Los Angeles is a dry city. A hundred thousand people lived there in 1892, and the Los Angeles River supplied their water.

Two self-taught engineers handled Los Angeles's water: The City Engineer, Fred Eaton, and his Water Superintendent, William Mulholland. Mulholland was a hard-as-nails Irishman. He'd gone off to sea as a teen-ager. He'd studied math and engineering on his own while he did manual labor in California. Eaton had spotted him working in a water-supply ditch. He'd liked Mulholland's hard edges, and he pushed him ahead.

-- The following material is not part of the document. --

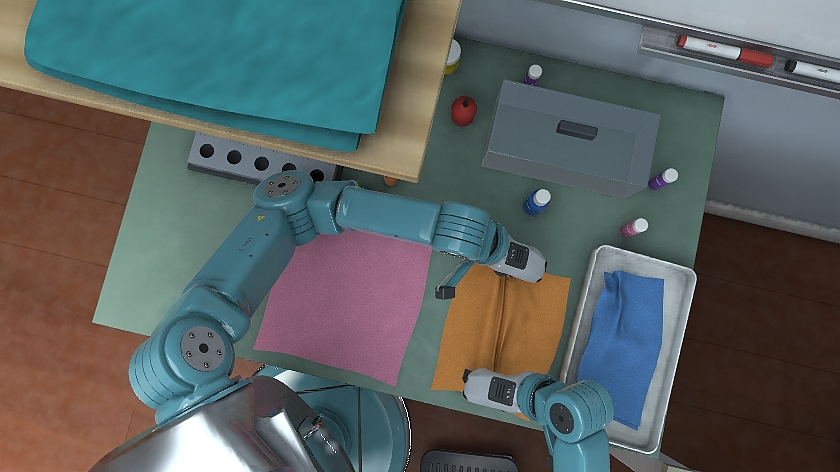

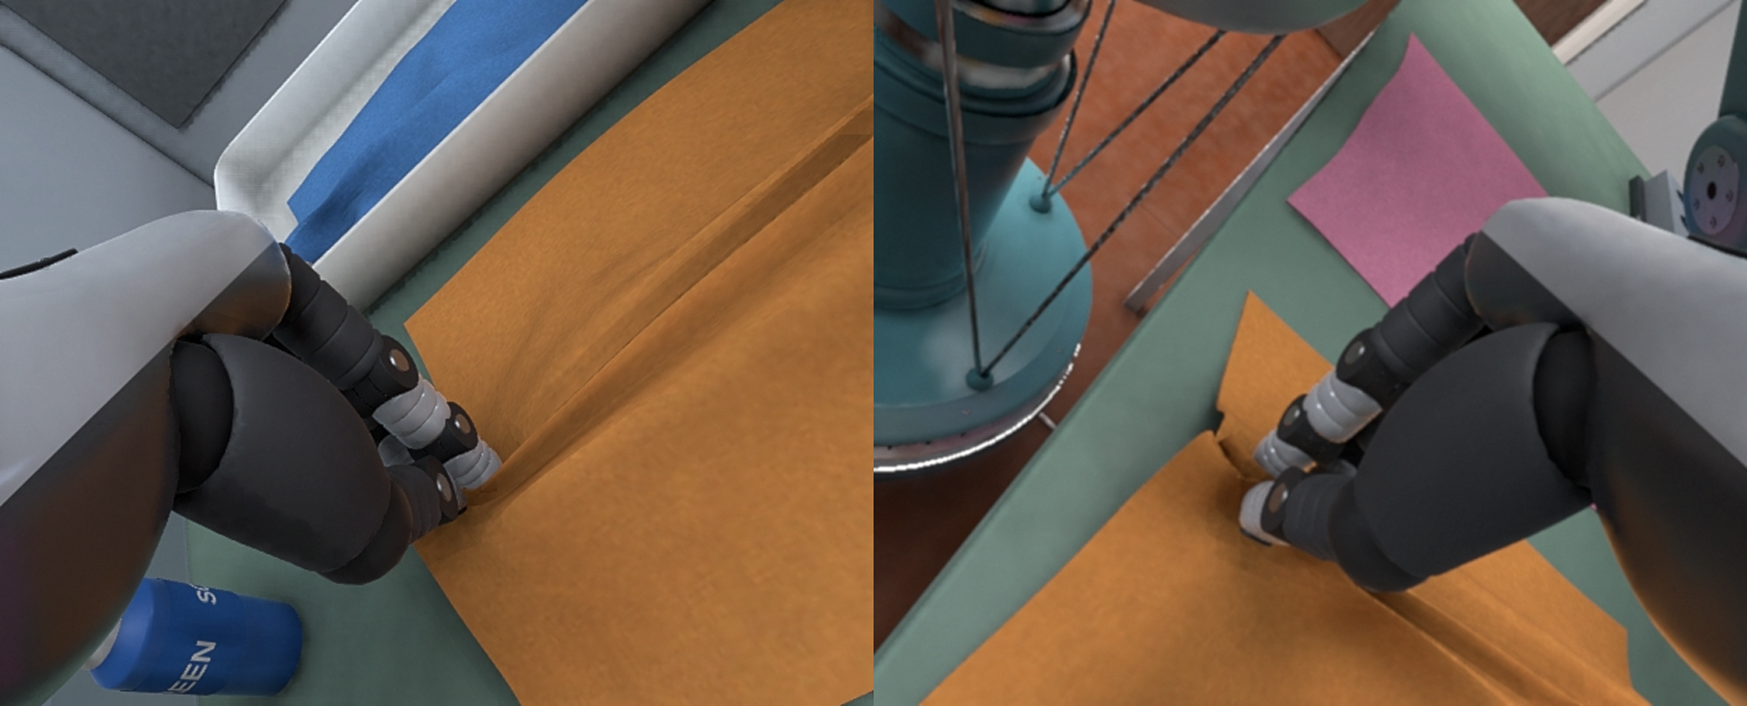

Now, in 1892, Eaton told Mulholland that the Los Angeles River could go dry in a bad year. They should look further away for a water supply. Mulholland scoffed, but drought did come. First, he bled the river dry, but by 1904 that became hopeless. So Mulholland went to Eaton. He said: OK, show me where to get more water.

Eaton took him 100 miles into the Owens River Valley. They surveyed the route and found that they could bring water in by gravity alone, without any pumping. They decided to go for it.

First Eaton and his cronies went into Owens Valley posing as ranchers. They bought land from unsuspecting locals. Next they cut a shady deal with the Department of the Interior. One day Owens Valley residents saw that their water had been stolen. Instead of living in a rich agricultural area, they'd become desert dwellers.

So began a great but destructive work of civil engineering. Mulholland scooped up Irish and Cornish workers from the mined-out Comstock Lode. He built dams to power his machinery. In came steam shovels and dirt movers. He siphoned the Owens River through valleys, over mountains, and down into Los Angeles.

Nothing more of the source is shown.